To use the ES45/1000 data as a basis for estimating ES45/1250 performance, it is important to understand exactly what is different between the two systems. A review of the specifications (at various spots on www.hp.com) shows that the bus speeds are the same for the two systems, and that the cache on the ES45/1250 is 16 MB per cpu, compared to 8 MB/cpu on the ES45/1000. SPECfp_rate2000 results are available on both systems, with the ES45/1000 results above, and the ES45/1250 requiring 404 seconds to run four copies of 171.swim. If I used the formula above for the ES45/1000, I would estimate the 4-way STREAM Triad value to be (4 copies * 420 GB/copy / 431 seconds) = 3.898 GB/s, while the published value is 3.583 GB/s. Rather than using the 420 GB estimate for the memory traffic, it makes sense in this case to simply scale the 3.583 GB/s observed on the ES45/1000 by 431 seconds/404 seconds to give an estimate of 3.822 GB/s for the ES45/1250. Again, this is not a STREAM number, but given the similarity of the hardware and software, this estimate is probably a bit closer to the actual value than I would have gotten by assuming the average value of 420 GB per copy.
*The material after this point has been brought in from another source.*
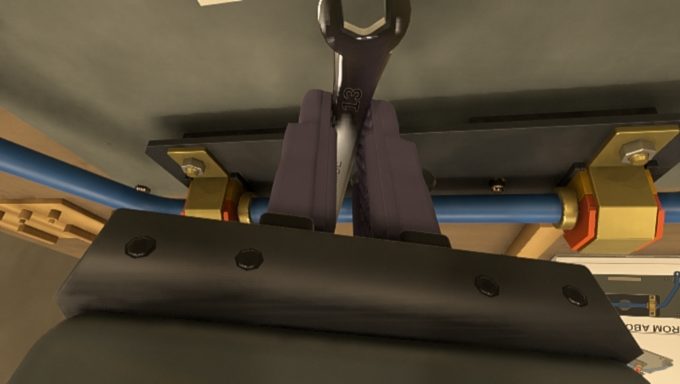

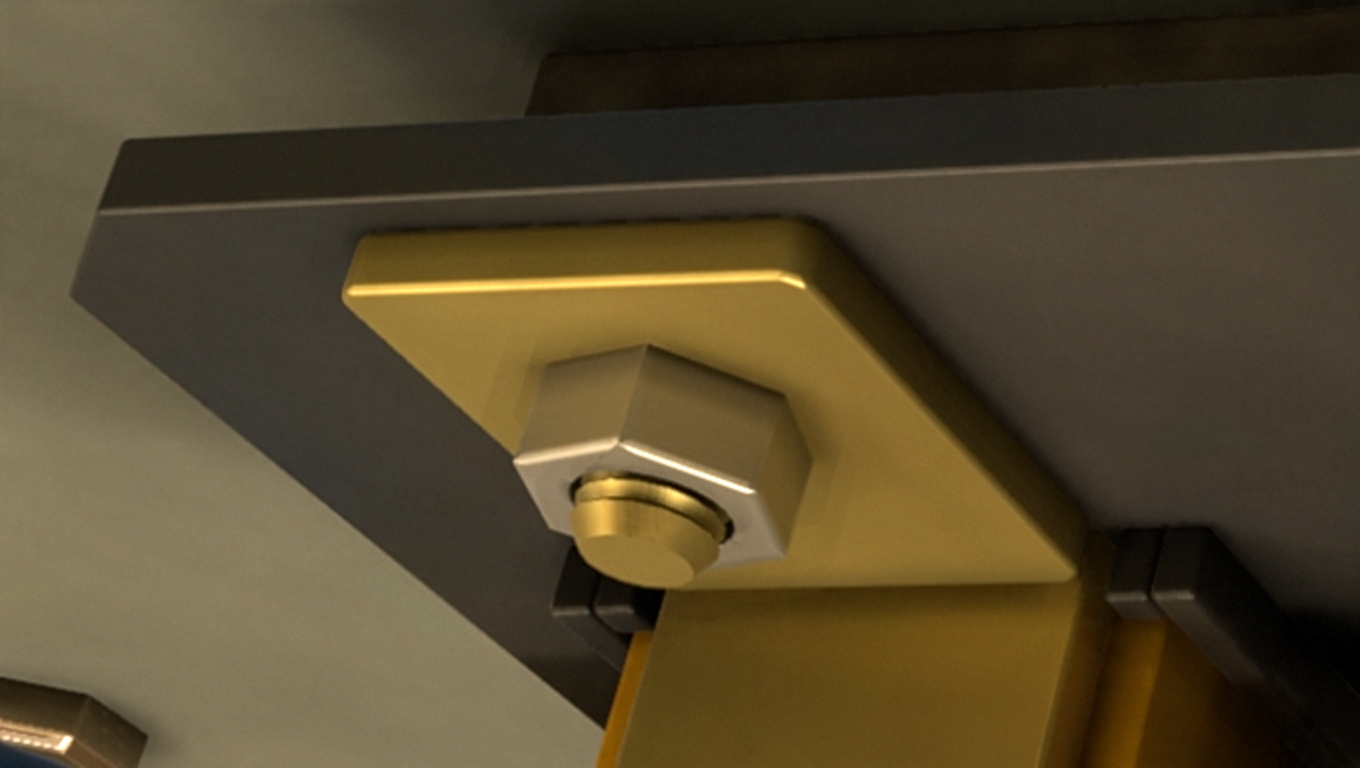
For the rx2600, the known 1p STREAM value is 4.028 GB/s. The 1p and 2p 171.swim times are 119 seconds and 223 seconds, leading to a 2p STREAM Triad estimate of 4.028 GB/s * 2 copies * 119 seconds / 223 seconds = 4.299 GB/s.
For the rx5670, the 171.swim times are 111, 195, and 397 seconds for 1, 2, and 4 copies, respectively. These lead to STREAM Triad estimates of 4.028 GB/s * (119 seconds / 111 seconds) = 4.318 GB/s for a single processor, 4.028 GB/s * 2 copies * (119 seconds / 195 seconds) = 4.916 GB/s for two processors, and 4.028 GB/s * 4 copies * (119 seconds / 397 seconds) = 4.830 GB/s for four processors. Note the very slight degradation in throughput when running four copies of the 171.swim benchmark on a single shared bus.
When STREAM benchmark results are available on a very similar system, using the ratio of 171.swim throughput to scale the known STREAM Triad results can provide another useful method for estimating sustainable memory bandwidth.